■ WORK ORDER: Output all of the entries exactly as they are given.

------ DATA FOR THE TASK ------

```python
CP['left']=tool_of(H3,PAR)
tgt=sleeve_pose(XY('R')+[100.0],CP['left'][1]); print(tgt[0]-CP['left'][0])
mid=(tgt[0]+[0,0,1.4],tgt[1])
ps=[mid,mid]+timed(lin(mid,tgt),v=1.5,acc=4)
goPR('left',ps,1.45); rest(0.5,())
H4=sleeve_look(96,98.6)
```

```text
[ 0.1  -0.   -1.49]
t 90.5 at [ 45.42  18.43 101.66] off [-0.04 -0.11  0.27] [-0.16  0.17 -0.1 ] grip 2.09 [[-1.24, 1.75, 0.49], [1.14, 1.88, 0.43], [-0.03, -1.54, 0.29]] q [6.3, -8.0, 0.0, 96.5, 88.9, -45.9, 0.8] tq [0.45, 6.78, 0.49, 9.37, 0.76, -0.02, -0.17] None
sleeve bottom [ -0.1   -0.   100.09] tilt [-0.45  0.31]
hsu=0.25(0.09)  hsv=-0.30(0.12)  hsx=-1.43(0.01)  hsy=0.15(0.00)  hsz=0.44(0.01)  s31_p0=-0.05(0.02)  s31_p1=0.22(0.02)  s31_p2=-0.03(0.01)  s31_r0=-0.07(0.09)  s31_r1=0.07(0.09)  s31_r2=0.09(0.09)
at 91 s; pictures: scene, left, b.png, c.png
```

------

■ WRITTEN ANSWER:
```python
CP['left']=tool_of(H3,PAR)
tgt=sleeve_pose(XY('R')+[100.0],CP['left'][1]); print(tgt[0]-CP['left'][0])
mid=(tgt[0]+[0,0,1.4],tgt[1])
ps=[mid,mid]+timed(lin(mid,tgt),v=1.5,acc=4)
goPR('left',ps,1.45); rest(0.5,())
H4=sleeve_look(96,98.6)
```

```text
[ 0.1  -0.   -1.49]
t 90.5 at [ 45.42  18.43 101.66] off [-0.04 -0.11  0.27] [-0.16  0.17 -0.1 ] grip 2.09 [[-1.24, 1.75, 0.49], [1.14, 1.88, 0.43], [-0.03, -1.54, 0.29]] q [6.3, -8.0, 0.0, 96.5, 88.9, -45.9, 0.8] tq [0.45, 6.78, 0.49, 9.37, 0.76, -0.02, -0.17] None
sleeve bottom [ -0.1   -0.   100.09] tilt [-0.45  0.31]
hsu=0.25(0.09)  hsv=-0.30(0.12)  hsx=-1.43(0.01)  hsy=0.15(0.00)  hsz=0.44(0.01)  s31_p0=-0.05(0.02)  s31_p1=0.22(0.02)  s31_p2=-0.03(0.01)  s31_r0=-0.07(0.09)  s31_r1=0.07(0.09)  s31_r2=0.09(0.09)
at 91 s; pictures: scene, left, b.png, c.png
```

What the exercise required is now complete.